1960年4月卡拉揚在薩爾斯堡過生日假期的照片,圖左挑戰伸縮號(Trombone)的是其夫人。萊斯特大師拍攝
不論是當時或是現在,對我來說巴黎都是一個非常迷人的城市。當然音樂會結束後,團裏的好朋友們一定會聚起來享用法國紅酒。尤其在離開巴黎的前一夜,我們演奏完貝多芬的第八號、第九號交響曲後,簡直就是玩到瘋掉了。我們就住在巴黎北站附近的旅館,要去下一目的地的科隆時,去車站乘車就像是從眼睛到鼻子一樣近的距離;可是當晚玩的太超過了,隔天直到中午都沒注意到有人來叫我們起床,幾乎要趕不上前往科隆的列車。好在同事們努力幫忙,總算還是趕上了。
時間稍微拉回去一點,在1960年的一到三月,我們又進行了好幾次的唱片錄音。其中我有參加吹奏的有羅林‧馬捷爾所指揮的柴可夫斯基第四號交響曲、貝多芬的第六號交響曲、孟德爾頌的第四號交響曲;有卡拉揚指揮的史麥唐納之莫爾島河(Bedrich Smetana:Vltava, Symphonic Poem)、同樣的柴可夫斯基第四號交響曲;開爾伯特指揮的貝多芬艾格蒙序曲、列奧諾雷第三號序曲。當時,柏林愛樂和許多唱片公司及許多指揮家合作灌錄了許多唱片。這至少對我來說,需要非常專注力的工作。因為,唱片的灌錄過程和音樂會的演奏,可以說屬完全不同領域的工作;其演奏的結果就會被永久保留在錄音中,所以需要有和音樂會完全不同的集中力。
就這樣到了1960年五月,隨著我在柏林愛樂的試用期即將結束,就要舉行投票來決定是否要決定正式錄用我了。當時的和現在不同,試用期不一定是一年,而有可以是好幾年的規定。但是現在試用期就固定為一年,這一年的期限一滿後,樂團就必須決定準團員是否可以成為正式團員。但是在當時,根據每個人不同的狀況,也的確出現過試用期長達數年的例子。而對我來說,因為已經有好幾次參加錄製唱片的紀錄,所以就給我非常例外之特別待遇。因為通常還在試用期的團員,是不會給予參加錄音的機會的。就這點來說,樂團算是給我莫大的恩惠了。

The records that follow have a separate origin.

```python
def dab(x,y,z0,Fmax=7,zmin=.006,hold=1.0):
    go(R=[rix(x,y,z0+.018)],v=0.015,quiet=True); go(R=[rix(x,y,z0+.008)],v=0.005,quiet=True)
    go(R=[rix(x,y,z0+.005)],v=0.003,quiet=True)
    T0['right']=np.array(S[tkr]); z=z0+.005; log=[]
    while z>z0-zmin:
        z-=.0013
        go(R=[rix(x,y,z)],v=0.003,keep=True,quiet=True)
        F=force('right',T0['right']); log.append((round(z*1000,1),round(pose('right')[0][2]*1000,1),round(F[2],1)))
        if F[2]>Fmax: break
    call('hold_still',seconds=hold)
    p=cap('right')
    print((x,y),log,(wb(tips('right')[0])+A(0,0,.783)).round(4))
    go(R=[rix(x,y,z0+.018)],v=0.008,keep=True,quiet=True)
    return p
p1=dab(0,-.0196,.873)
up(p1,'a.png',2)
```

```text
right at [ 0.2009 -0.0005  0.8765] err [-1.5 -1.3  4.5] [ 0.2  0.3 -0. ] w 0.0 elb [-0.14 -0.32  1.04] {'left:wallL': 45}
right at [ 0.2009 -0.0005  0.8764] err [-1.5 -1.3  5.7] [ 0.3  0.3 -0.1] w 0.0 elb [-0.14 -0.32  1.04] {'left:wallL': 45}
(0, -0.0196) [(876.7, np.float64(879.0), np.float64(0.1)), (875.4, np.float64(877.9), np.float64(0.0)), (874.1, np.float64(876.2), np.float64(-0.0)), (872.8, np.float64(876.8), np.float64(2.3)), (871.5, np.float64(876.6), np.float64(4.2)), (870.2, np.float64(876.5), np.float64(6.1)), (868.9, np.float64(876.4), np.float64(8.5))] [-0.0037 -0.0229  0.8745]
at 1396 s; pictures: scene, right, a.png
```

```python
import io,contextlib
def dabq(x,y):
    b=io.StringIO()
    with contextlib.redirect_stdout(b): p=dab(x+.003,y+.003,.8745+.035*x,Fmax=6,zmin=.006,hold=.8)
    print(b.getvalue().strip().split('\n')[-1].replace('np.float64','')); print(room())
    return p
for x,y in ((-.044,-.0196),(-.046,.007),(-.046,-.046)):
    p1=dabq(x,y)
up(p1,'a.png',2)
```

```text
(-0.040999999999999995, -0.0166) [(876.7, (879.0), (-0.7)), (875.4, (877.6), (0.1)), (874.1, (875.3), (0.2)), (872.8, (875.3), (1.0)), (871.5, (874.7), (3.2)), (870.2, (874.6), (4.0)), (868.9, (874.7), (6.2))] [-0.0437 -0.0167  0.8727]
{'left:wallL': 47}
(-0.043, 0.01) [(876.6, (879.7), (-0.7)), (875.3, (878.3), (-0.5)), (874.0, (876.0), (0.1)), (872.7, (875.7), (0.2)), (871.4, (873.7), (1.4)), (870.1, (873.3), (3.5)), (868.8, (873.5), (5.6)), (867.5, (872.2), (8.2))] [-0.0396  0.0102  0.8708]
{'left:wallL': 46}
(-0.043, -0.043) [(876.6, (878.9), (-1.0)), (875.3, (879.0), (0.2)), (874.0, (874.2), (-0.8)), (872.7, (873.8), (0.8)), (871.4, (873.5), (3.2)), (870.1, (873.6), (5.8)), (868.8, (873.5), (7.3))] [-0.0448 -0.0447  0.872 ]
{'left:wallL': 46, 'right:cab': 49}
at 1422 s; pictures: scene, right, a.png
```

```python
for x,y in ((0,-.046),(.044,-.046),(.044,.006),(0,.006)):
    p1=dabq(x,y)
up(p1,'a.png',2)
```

通常樂手要能成為試用團員,必須要在團員投票中能獲得半數以上的贊成票才行。但到了決定是否正式採用時,有了更嚴格的標準,非得要拿到全部團員三分之二以上的贊成票不可。
於是,1960年五月舉行了對我是否成為正式團員的投票。投票的結果是我在試用期一年到期後,就能正式成為柏林愛樂的首席豎笛。當我知道正式錄取的消息後,真是非常高興,這樣的心情應該不難了解吧。